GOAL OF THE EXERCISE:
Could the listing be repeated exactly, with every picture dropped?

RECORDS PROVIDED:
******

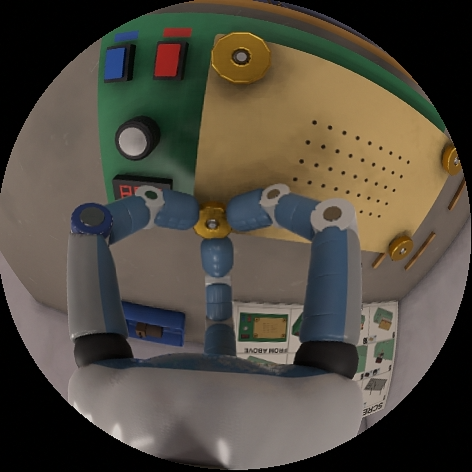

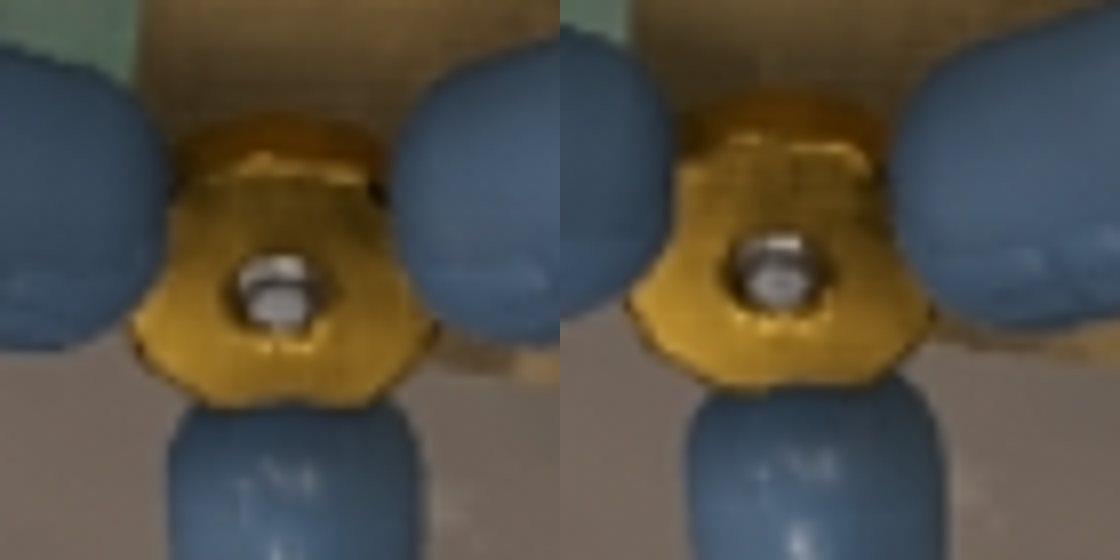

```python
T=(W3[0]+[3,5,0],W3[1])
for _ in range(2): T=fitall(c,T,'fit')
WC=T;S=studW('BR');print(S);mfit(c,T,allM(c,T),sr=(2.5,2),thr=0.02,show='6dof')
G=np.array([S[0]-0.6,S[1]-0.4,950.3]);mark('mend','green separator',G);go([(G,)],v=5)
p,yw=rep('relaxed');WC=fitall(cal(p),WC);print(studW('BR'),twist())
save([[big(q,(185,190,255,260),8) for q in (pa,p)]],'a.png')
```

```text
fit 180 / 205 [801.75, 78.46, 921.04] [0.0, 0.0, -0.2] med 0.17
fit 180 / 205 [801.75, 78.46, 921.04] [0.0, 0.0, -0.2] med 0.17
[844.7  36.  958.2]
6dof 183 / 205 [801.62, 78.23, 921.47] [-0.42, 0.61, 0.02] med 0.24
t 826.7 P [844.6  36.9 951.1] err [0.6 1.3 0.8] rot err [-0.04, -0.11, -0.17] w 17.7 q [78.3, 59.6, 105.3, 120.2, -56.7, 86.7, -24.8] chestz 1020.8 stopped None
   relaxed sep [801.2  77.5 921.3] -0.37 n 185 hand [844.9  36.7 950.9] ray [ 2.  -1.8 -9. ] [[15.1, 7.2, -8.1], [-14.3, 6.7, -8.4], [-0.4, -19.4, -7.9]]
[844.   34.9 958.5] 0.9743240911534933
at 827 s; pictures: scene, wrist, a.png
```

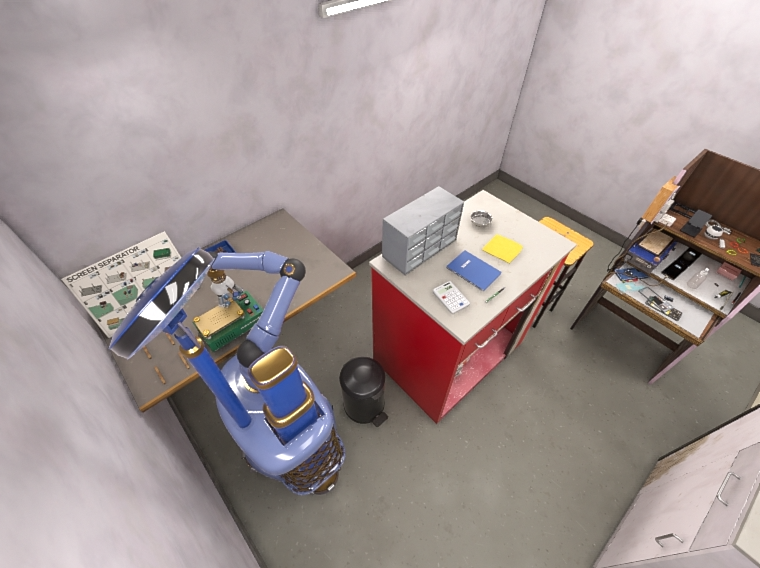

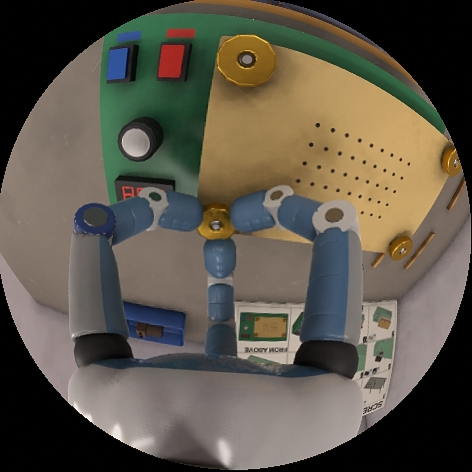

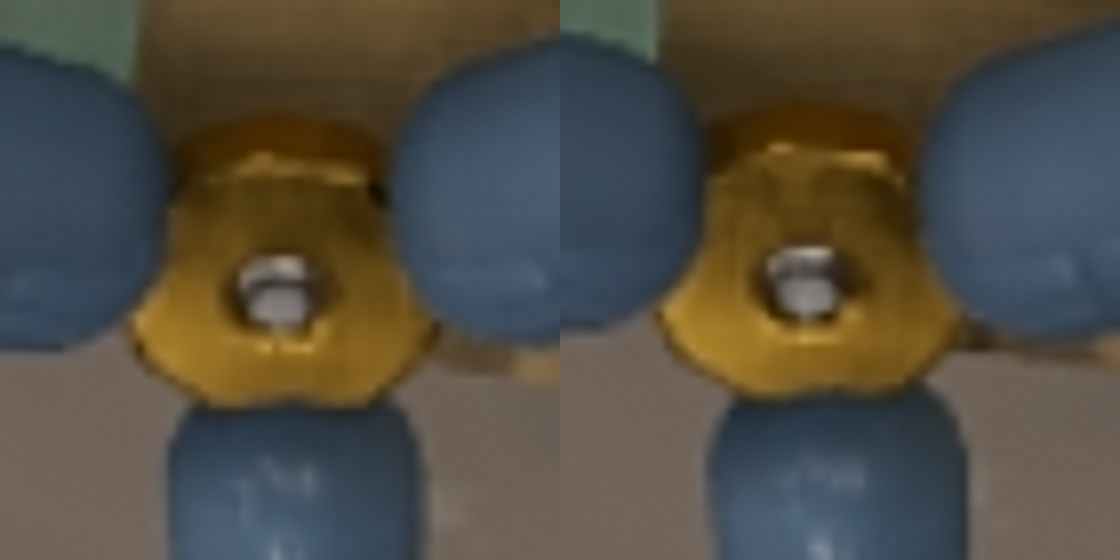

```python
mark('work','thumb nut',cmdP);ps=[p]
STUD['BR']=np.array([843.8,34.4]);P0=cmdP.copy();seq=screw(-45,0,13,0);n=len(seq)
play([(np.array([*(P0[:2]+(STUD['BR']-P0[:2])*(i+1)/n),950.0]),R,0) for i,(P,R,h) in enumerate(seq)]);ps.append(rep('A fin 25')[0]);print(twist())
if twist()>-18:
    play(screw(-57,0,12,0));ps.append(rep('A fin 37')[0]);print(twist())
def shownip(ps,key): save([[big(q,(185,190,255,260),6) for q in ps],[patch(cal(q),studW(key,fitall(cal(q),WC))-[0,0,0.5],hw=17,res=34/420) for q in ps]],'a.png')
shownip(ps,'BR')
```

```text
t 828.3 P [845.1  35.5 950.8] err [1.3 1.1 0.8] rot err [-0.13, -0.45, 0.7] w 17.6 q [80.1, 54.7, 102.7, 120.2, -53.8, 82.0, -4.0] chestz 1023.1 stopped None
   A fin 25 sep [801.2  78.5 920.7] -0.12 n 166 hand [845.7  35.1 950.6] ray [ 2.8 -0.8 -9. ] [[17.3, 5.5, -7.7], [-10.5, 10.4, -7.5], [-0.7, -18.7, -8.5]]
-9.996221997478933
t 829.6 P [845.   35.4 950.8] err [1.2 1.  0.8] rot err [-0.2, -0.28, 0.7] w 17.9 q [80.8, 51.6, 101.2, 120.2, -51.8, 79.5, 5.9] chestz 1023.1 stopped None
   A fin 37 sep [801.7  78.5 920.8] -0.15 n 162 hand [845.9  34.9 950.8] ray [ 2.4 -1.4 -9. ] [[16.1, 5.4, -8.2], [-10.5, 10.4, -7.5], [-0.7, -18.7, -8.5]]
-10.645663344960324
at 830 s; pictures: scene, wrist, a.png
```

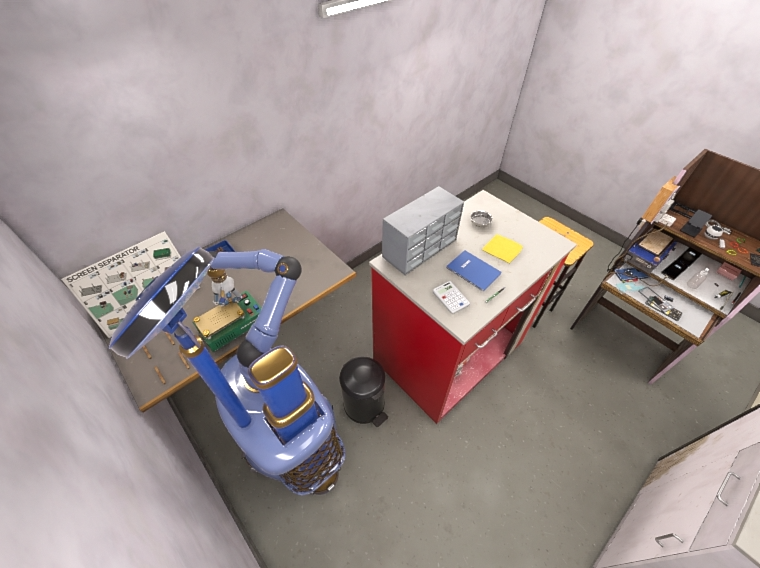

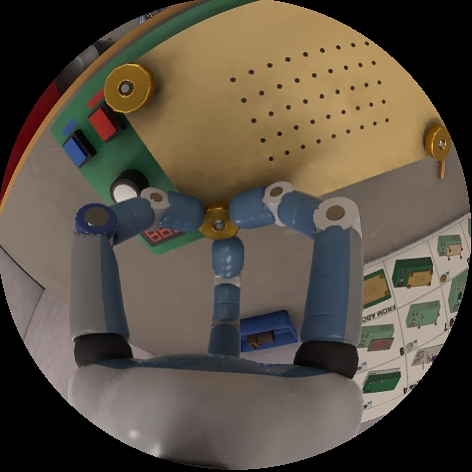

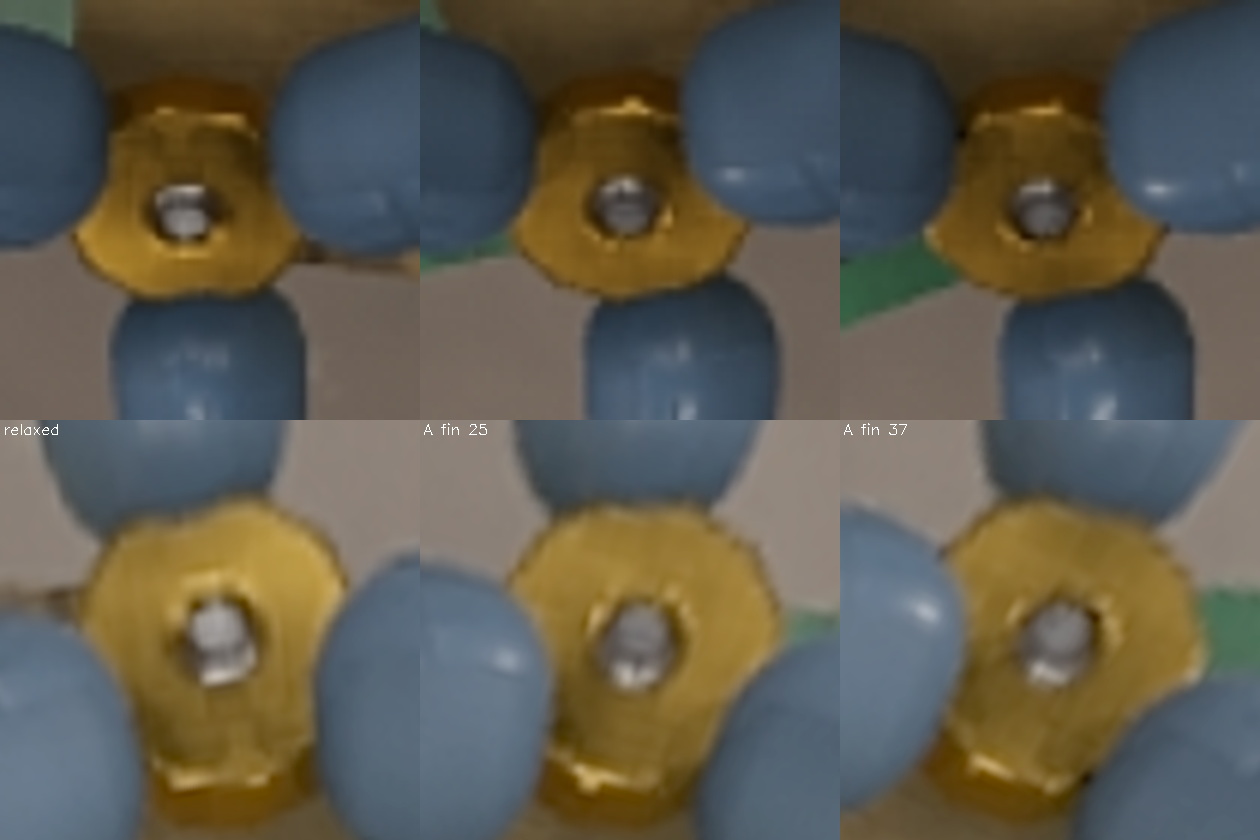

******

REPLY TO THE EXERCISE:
```python
T=(W3[0]+[3,5,0],W3[1])
for _ in range(2): T=fitall(c,T,'fit')
WC=T;S=studW('BR');print(S);mfit(c,T,allM(c,T),sr=(2.5,2),thr=0.02,show='6dof')
G=np.array([S[0]-0.6,S[1]-0.4,950.3]);mark('mend','green separator',G);go([(G,)],v=5)
p,yw=rep('relaxed');WC=fitall(cal(p),WC);print(studW('BR'),twist())
save([[big(q,(185,190,255,260),8) for q in (pa,p)]],'a.png')
```

```text
fit 180 / 205 [801.75, 78.46, 921.04] [0.0, 0.0, -0.2] med 0.17
fit 180 / 205 [801.75, 78.46, 921.04] [0.0, 0.0, -0.2] med 0.17
[844.7  36.  958.2]
6dof 183 / 205 [801.62, 78.23, 921.47] [-0.42, 0.61, 0.02] med 0.24
t 826.7 P [844.6  36.9 951.1] err [0.6 1.3 0.8] rot err [-0.04, -0.11, -0.17] w 17.7 q [78.3, 59.6, 105.3, 120.2, -56.7, 86.7, -24.8] chestz 1020.8 stopped None
   relaxed sep [801.2  77.5 921.3] -0.37 n 185 hand [844.9  36.7 950.9] ray [ 2.  -1.8 -9. ] [[15.1, 7.2, -8.1], [-14.3, 6.7, -8.4], [-0.4, -19.4, -7.9]]
[844.   34.9 958.5] 0.9743240911534933
at 827 s; pictures: scene, wrist, a.png
```




```python
mark('work','thumb nut',cmdP);ps=[p]
STUD['BR']=np.array([843.8,34.4]);P0=cmdP.copy();seq=screw(-45,0,13,0);n=len(seq)
play([(np.array([*(P0[:2]+(STUD['BR']-P0[:2])*(i+1)/n),950.0]),R,0) for i,(P,R,h) in enumerate(seq)]);ps.append(rep('A fin 25')[0]);print(twist())
if twist()>-18:
    play(screw(-57,0,12,0));ps.append(rep('A fin 37')[0]);print(twist())
def shownip(ps,key): save([[big(q,(185,190,255,260),6) for q in ps],[patch(cal(q),studW(key,fitall(cal(q),WC))-[0,0,0.5],hw=17,res=34/420) for q in ps]],'a.png')
shownip(ps,'BR')
```

```text
t 828.3 P [845.1  35.5 950.8] err [1.3 1.1 0.8] rot err [-0.13, -0.45, 0.7] w 17.6 q [80.1, 54.7, 102.7, 120.2, -53.8, 82.0, -4.0] chestz 1023.1 stopped None
   A fin 25 sep [801.2  78.5 920.7] -0.12 n 166 hand [845.7  35.1 950.6] ray [ 2.8 -0.8 -9. ] [[17.3, 5.5, -7.7], [-10.5, 10.4, -7.5], [-0.7, -18.7, -8.5]]
-9.996221997478933
t 829.6 P [845.   35.4 950.8] err [1.2 1.  0.8] rot err [-0.2, -0.28, 0.7] w 17.9 q [80.8, 51.6, 101.2, 120.2, -51.8, 79.5, 5.9] chestz 1023.1 stopped None
   A fin 37 sep [801.7  78.5 920.8] -0.15 n 162 hand [845.9  34.9 950.8] ray [ 2.4 -1.4 -9. ] [[16.1, 5.4, -8.2], [-10.5, 10.4, -7.5], [-0.7, -18.7, -8.5]]
-10.645663344960324
at 830 s; pictures: scene, wrist, a.png
```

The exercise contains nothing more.